マカオ、3月のカジノ売上対前年8割減の約714億円…新型コロナ防疫対策によるインバウンド旅客減響く=1〜3月累計では6割減

 マカオ政府博彩監察協調局(DICJ)は4月1日、今年(2020年)3月のマカオの月次カジノ売上(Gross Gaming Revenue=GGR)について、前年同月から79.7%減、前月から69.4%増となる52.57億マカオパタカ(日本円換算:約714億円)だったとする最新統計を公表した。

 対前年の主なマイナス要因として、新型コロナウイルス感染症防疫対策の一環で1月下旬から現在に至るまで入境制限を含む厳格な防疫対策が講じられており、インバウンド旅客数が激減していることが挙げられる。対前月で上昇したことについては、2月5日から19日までの15日間にわたってすべてのカジノ施設が休業したことの反動。ただし、1営業日あたりの平均売上は2月と比較して3月の方が少なかった。

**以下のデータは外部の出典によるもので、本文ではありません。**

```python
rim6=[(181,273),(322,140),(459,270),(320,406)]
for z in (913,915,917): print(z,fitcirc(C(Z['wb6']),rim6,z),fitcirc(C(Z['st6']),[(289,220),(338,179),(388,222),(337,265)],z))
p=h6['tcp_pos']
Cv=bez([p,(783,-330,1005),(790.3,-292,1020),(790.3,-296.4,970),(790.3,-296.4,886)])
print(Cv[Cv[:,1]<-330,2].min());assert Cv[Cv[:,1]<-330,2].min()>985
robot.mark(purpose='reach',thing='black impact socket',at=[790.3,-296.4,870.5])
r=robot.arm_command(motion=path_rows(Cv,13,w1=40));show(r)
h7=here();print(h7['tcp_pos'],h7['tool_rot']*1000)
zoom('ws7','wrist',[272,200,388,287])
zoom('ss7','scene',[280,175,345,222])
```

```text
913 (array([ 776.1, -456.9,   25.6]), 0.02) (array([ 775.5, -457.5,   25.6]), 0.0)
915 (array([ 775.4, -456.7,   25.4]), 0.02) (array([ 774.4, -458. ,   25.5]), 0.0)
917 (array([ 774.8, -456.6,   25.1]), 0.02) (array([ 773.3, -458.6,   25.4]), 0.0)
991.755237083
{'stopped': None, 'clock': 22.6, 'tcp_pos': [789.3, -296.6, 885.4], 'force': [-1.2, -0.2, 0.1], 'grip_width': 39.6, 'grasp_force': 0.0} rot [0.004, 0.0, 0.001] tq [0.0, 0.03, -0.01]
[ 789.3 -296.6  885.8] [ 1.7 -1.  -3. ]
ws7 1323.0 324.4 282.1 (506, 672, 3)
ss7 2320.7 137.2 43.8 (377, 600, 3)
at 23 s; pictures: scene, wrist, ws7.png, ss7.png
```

 今年1〜3月累計のカジノ売上は前年同時期から60.0%減の304.86億マカオパタカ(約4138億円)で、マイナス幅は前月終了時点から10.1ポイント拡大。

 DICJはカジノの再開にあたり、運営会社に対して従業員及びゲストの健康を最大限保護することなどを求めており、ゲスト及び従業員のいずれも入場時に体温検査、マスクの着用、健康申請書の提出が義務付けられる。マカオ入境前14日以内に湖北省滞在歴がある場合は入場できない。また、ゲーミング(カジノ)テーブル間の距離の確保、テーブルゲームでは隣席を空ける対応(例えばバカラテーブルでは1テーブルに同時に着席できるのは3〜4人)、スロットマシンについても1台または2台おきの稼動と定められ、交差感染リスク軽減が図られている。チップ等のゲーミング用品に対する消毒も強化実施されている。再開したといっても、あくまで限定的ものだ。

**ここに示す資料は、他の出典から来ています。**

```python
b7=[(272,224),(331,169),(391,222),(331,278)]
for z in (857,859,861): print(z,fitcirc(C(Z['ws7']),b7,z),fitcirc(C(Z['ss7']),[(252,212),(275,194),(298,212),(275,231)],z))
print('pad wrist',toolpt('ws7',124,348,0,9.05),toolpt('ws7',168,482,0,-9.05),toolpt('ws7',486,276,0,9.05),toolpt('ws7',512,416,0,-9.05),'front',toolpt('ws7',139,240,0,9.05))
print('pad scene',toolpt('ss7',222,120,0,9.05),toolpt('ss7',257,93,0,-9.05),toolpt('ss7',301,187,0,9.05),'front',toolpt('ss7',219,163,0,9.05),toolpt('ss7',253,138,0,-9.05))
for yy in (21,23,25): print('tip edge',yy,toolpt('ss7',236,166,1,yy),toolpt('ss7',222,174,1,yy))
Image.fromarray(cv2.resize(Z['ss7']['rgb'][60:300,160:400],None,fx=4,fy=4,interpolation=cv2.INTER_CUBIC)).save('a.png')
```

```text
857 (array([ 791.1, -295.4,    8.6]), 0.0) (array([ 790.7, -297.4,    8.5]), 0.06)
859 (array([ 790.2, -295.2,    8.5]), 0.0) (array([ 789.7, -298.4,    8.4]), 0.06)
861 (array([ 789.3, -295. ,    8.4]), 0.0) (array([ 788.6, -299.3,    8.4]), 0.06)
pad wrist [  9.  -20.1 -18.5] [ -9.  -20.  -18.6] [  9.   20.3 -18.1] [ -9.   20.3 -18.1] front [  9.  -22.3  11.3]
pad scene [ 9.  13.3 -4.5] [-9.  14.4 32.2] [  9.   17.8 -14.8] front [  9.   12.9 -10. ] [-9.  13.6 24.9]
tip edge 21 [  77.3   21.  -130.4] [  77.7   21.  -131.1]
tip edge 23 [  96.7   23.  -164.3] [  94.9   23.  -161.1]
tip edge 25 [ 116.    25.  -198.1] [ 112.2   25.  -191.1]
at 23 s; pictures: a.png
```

 DICJが3月19日に発表した内容によれば、同日までにマカオに41あるカジノ施設のうち、38施設が再開したとのこと。上述の防疫施策への対応に伴い、同日までに再稼働したゲーミングテーブル数は約5400台で、総認可台数の80%に相当する。3月9日時点では3100台、46%だったことから、ハード面では着々と元の水準に回復しつつある状況がうかがえる。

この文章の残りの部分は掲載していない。